Snort! The human female is pretending to be health-conscious and has ordered a vegetable hand-roll.

She’s welcome to it–I think nori tastes like fish-food. I’m holding out for Fried Things. And here come some now!

Mmm. Gyoza. They’re piping hot, very crispy, and come with a nice sauce. Although, human female, I’m sure you would like this condiment even better:

It’s green. It must be good! No? Ah, you’re such a wuss.

More delicious fried goodness.

Dig in, my love. Last time, these tempura shrimp were naught but tails by the time we got any. The human female says she thinks the batter is the best part of tempura and that she would “happily eat tempura-fried air.” Oh, that gives me so many marvelous ideas…. (I bet with the legs off, praying mantises are not immediately recognizable under layers of rice flour and panko…)

The human male has snagged a cold item off the conveyor. Looks like shrimp and avocado with some sort of citrusy mayo.

Hmm. Three pieces. One for him, one for me, and one for Sigyn. Sorry, human female, you are just going to have to content yourself with that air you said you’d eat.

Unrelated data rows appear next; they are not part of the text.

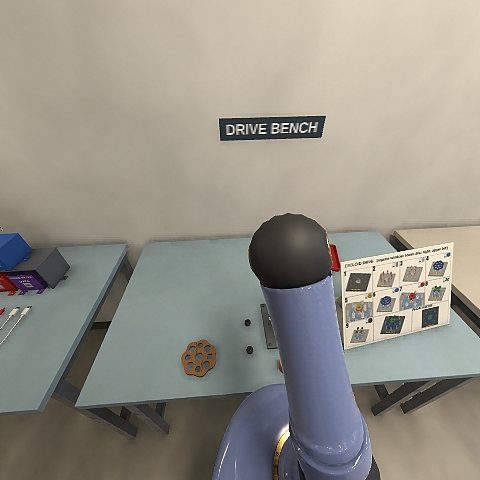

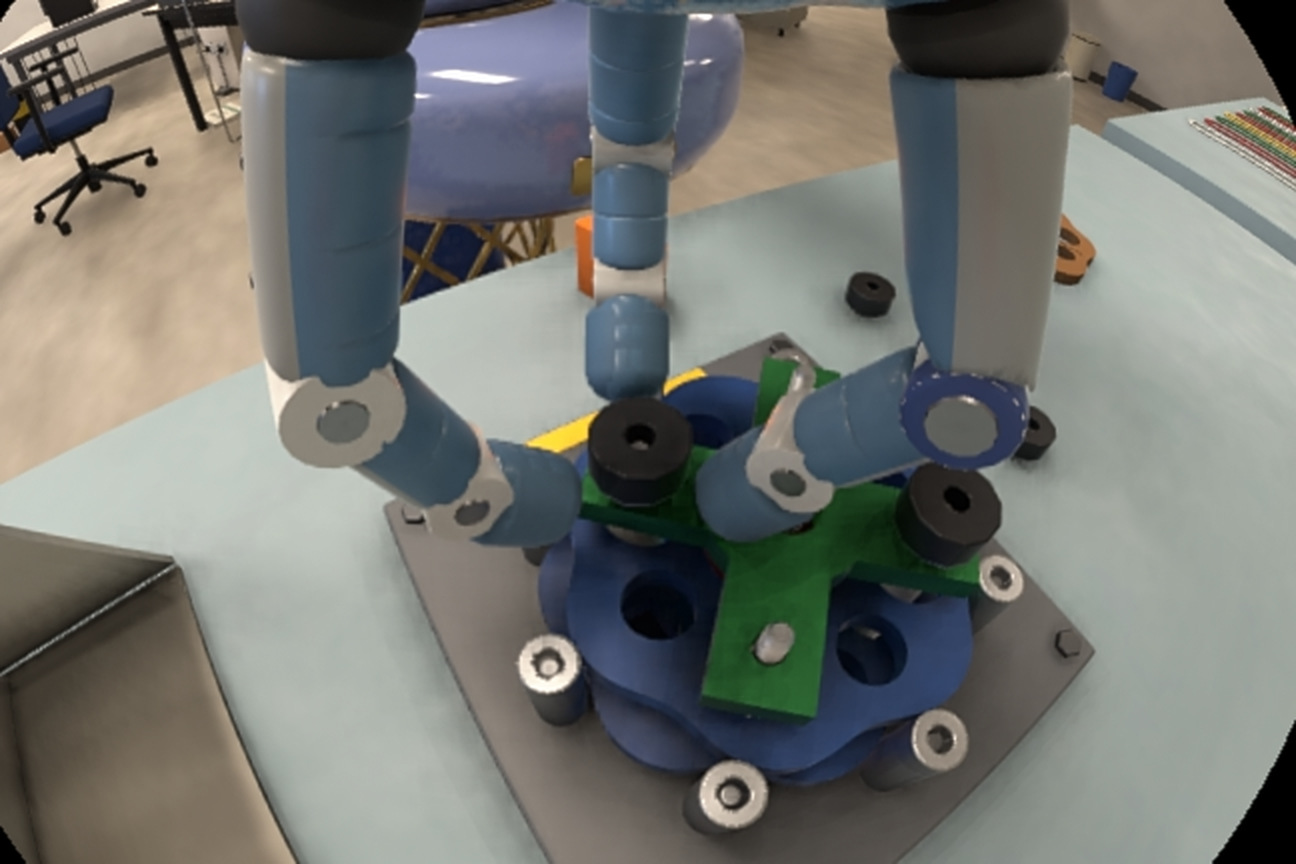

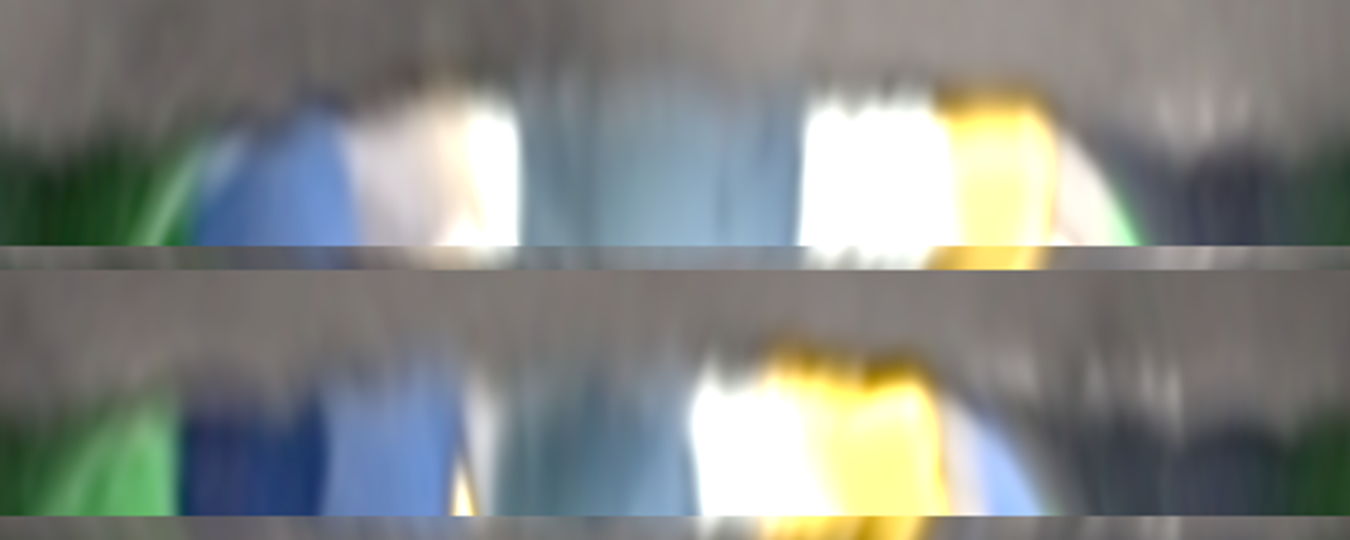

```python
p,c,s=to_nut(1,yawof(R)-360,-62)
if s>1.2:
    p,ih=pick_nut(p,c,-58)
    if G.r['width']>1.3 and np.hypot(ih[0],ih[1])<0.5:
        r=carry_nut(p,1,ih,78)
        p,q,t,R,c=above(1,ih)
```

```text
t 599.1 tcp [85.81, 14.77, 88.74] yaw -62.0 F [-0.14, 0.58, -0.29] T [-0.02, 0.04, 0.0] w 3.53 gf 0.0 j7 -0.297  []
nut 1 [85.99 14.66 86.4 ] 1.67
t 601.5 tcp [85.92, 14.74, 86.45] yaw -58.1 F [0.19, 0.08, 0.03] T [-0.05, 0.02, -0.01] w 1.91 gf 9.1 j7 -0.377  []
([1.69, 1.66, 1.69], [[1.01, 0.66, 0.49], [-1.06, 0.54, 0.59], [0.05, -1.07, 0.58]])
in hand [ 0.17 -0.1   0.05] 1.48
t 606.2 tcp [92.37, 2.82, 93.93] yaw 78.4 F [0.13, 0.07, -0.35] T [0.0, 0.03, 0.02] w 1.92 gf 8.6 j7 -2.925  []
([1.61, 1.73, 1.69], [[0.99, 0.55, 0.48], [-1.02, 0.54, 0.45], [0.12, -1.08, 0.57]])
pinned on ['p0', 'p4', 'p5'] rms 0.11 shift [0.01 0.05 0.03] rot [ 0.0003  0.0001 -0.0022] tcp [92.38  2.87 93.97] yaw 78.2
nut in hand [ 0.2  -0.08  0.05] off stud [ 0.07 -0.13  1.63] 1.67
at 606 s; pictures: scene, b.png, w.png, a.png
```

It is time for dessert! Sorry again, human female, there is no beany-goo filled, fish-shaped–

Great Friggas corset! The human female got her request in even before we were seated! Unfair! She’s going to sit there, smugly, feasting on donut and sweet, beany goo with ice cream and just gloat, I know she is. Do not be surprised, woman, if that fish a) drips bean goo on your shirt, b) makes you fat, or c) both.